The quote from Lord Devlin about each jury being the lamp that shows justice lives and is a little parliament without which parliament cannot exist itself springs to my mind. (Although not the internets, it seems - there no longer seems to be any provision of the full quote ...._)

@prh47bridge I'm somehow more comfortable with the idea of juries rather than the final say resting on just one person i.e. the judge.

But I'm interested in the figure that you quoted; is that 60-65% of all reported rape cases or just the ones that make it to court?

Whereabouts did you get that figure?

Thanks!

ProfessorSlocombe · 14/06/2025 12:30

ProfessorSlocombe · 14/06/2025 10:38

Juries are not perfect. They sometimes get it wrong and find someone not guilty when really, on the evidence, they should be found guilty, just as they sometimes convict innocent defendants. But they are the best we have, and they convict in around 60-65% of rape cases. The main reason rape convictions are low is that many victims pull out of the process before it gets to court. That is what needs to be addressed.

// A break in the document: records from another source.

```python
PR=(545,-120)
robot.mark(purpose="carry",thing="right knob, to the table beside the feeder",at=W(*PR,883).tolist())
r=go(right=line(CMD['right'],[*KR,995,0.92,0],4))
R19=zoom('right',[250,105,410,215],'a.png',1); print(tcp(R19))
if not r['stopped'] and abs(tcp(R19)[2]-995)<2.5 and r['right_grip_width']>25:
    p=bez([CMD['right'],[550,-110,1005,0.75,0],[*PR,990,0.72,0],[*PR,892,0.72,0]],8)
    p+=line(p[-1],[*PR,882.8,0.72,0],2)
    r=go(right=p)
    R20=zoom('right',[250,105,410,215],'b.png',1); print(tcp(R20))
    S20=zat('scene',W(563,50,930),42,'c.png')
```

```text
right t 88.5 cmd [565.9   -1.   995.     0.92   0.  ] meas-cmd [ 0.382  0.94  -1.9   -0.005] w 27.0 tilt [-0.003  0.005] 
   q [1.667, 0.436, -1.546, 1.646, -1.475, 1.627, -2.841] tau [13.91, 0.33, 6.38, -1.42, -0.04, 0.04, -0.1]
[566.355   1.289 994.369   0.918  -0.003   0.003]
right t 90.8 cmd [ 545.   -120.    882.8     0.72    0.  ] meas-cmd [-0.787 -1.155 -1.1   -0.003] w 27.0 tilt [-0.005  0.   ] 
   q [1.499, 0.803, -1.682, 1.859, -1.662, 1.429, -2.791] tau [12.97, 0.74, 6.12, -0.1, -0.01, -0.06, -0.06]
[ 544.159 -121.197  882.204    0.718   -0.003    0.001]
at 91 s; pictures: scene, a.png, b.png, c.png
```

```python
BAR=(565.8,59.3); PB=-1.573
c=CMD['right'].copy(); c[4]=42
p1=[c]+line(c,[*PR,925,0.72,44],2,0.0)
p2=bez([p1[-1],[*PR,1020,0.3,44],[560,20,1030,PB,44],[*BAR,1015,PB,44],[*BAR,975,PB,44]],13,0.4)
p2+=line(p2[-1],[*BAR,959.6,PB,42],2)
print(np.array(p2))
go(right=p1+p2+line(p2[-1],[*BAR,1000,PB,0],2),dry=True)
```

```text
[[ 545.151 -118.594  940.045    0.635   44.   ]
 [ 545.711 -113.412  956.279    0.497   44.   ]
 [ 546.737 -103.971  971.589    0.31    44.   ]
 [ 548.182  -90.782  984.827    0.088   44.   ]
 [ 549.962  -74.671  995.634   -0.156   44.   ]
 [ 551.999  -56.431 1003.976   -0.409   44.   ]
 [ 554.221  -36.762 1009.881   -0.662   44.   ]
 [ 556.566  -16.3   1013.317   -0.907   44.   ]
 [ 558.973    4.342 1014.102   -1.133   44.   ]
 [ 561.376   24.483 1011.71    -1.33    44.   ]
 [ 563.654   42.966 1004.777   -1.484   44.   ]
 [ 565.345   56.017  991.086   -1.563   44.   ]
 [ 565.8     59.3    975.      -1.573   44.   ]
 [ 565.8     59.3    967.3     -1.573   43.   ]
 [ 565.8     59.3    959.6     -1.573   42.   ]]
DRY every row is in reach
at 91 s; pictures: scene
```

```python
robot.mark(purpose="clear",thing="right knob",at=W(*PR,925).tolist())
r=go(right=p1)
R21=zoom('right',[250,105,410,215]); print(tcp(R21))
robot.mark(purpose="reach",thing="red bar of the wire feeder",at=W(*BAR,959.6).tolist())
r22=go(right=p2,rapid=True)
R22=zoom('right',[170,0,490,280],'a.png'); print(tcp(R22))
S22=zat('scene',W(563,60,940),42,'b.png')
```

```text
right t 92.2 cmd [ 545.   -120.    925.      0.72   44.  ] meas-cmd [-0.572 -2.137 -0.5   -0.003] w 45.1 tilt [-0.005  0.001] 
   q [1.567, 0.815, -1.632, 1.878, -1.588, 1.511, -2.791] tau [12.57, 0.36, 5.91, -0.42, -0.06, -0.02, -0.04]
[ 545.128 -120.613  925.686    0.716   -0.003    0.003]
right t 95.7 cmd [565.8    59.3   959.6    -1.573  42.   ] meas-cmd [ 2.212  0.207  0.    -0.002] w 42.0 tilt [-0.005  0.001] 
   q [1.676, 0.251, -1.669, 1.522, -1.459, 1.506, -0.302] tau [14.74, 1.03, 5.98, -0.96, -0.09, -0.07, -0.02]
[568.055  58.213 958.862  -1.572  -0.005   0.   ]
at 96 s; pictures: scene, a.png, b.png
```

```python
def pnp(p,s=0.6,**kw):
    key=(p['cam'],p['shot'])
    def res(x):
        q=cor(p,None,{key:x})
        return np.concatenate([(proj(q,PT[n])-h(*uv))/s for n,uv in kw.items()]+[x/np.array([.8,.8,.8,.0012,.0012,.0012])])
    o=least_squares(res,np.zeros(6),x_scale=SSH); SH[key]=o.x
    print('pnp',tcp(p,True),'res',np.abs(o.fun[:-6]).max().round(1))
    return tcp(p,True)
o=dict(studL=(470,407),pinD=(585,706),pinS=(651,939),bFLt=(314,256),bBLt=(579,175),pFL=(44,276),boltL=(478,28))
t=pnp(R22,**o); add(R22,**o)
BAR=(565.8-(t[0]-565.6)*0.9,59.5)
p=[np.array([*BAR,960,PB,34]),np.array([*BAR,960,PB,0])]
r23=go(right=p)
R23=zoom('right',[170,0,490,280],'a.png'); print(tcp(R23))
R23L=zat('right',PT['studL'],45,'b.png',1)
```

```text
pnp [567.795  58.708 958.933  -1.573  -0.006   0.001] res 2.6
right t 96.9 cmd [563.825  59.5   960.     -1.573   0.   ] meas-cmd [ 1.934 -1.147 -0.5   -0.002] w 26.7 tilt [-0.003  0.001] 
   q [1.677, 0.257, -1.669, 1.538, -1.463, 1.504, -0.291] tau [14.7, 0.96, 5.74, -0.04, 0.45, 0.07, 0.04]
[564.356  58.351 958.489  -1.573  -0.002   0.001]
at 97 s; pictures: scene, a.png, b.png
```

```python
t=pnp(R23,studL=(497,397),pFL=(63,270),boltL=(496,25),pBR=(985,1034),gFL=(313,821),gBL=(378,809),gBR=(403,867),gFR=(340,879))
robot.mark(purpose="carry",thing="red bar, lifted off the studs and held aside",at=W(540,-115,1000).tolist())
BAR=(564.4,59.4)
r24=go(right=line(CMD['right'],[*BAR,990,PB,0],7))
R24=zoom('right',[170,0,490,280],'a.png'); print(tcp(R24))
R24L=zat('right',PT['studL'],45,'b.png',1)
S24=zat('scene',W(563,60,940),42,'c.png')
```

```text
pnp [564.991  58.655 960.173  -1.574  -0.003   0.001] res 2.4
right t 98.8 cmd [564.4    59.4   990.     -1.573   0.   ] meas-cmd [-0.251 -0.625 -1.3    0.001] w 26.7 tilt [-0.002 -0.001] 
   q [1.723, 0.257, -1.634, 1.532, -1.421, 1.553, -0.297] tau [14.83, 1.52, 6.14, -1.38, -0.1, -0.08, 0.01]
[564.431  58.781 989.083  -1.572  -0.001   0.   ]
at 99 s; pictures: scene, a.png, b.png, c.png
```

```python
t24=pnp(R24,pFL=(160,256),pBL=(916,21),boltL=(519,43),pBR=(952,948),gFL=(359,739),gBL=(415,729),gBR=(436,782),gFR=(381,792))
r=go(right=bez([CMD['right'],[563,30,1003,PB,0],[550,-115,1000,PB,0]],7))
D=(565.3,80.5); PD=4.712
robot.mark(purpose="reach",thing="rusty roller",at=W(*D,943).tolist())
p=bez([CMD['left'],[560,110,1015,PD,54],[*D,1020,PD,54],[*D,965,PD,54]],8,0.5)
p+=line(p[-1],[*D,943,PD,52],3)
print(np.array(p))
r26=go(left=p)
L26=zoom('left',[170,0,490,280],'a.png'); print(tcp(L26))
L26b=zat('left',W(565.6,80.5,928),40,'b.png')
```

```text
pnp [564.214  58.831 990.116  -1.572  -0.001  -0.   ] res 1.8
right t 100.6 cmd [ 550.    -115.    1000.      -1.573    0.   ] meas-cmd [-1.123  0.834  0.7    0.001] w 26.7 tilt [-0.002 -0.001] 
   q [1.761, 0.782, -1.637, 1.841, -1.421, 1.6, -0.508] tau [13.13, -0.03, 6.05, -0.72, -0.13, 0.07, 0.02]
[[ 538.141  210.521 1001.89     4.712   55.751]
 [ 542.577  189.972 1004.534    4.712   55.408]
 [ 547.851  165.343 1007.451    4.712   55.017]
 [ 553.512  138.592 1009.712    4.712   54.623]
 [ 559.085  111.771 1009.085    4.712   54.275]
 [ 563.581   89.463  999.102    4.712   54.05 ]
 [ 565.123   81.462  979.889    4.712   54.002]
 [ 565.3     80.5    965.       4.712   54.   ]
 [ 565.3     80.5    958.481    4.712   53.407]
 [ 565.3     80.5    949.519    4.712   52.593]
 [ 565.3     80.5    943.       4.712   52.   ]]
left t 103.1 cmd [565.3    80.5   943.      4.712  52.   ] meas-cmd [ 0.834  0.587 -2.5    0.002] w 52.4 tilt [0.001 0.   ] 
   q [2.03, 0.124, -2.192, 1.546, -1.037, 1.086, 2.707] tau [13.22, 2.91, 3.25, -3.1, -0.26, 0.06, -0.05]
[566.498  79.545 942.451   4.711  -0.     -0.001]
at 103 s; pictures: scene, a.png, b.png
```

The quote from Lord Devlin about each jury being the lamp that shows justice lives and is a little parliament without which parliament cannot exist itself springs to my mind. (Although not the internets, it seems - there no longer seems to be any provision of the full quote ...._)

Full test:

Each jury is a little parliament. The jury sense is the parliamentary
sense. I cannot the see the one dying and the other surviving. The first
object of any tyrant in Whitehall would be to make parliament utterly
subservient to his will; and the next to overthrow or diminish trial by
jury, for no tyrant could afford to leave a subject’s freedom in the
hands of twelve of his countrymen. So that trial by jury is more than an
instrument of justice and more than one wheel of the constitution: it is
the lamp that shows that freedom lives.

prh47bridge · 14/06/2025 15:34

LazyStupidandGodless · 14/06/2025 12:25

@prh47bridge I'm somehow more comfortable with the idea of juries rather than the final say resting on just one person i.e. the judge.

But I'm interested in the figure that you quoted; is that 60-65% of all reported rape cases or just the ones that make it to court?

Whereabouts did you get that figure?

Thanks!

Edited

That is the figure for cases that get to court. The 6% or lower conviction rate that is often quoted is the percentage of all reported rape cases that result in a rape conviction. My figure comes from the CPS who publish it in the quarterly statistics.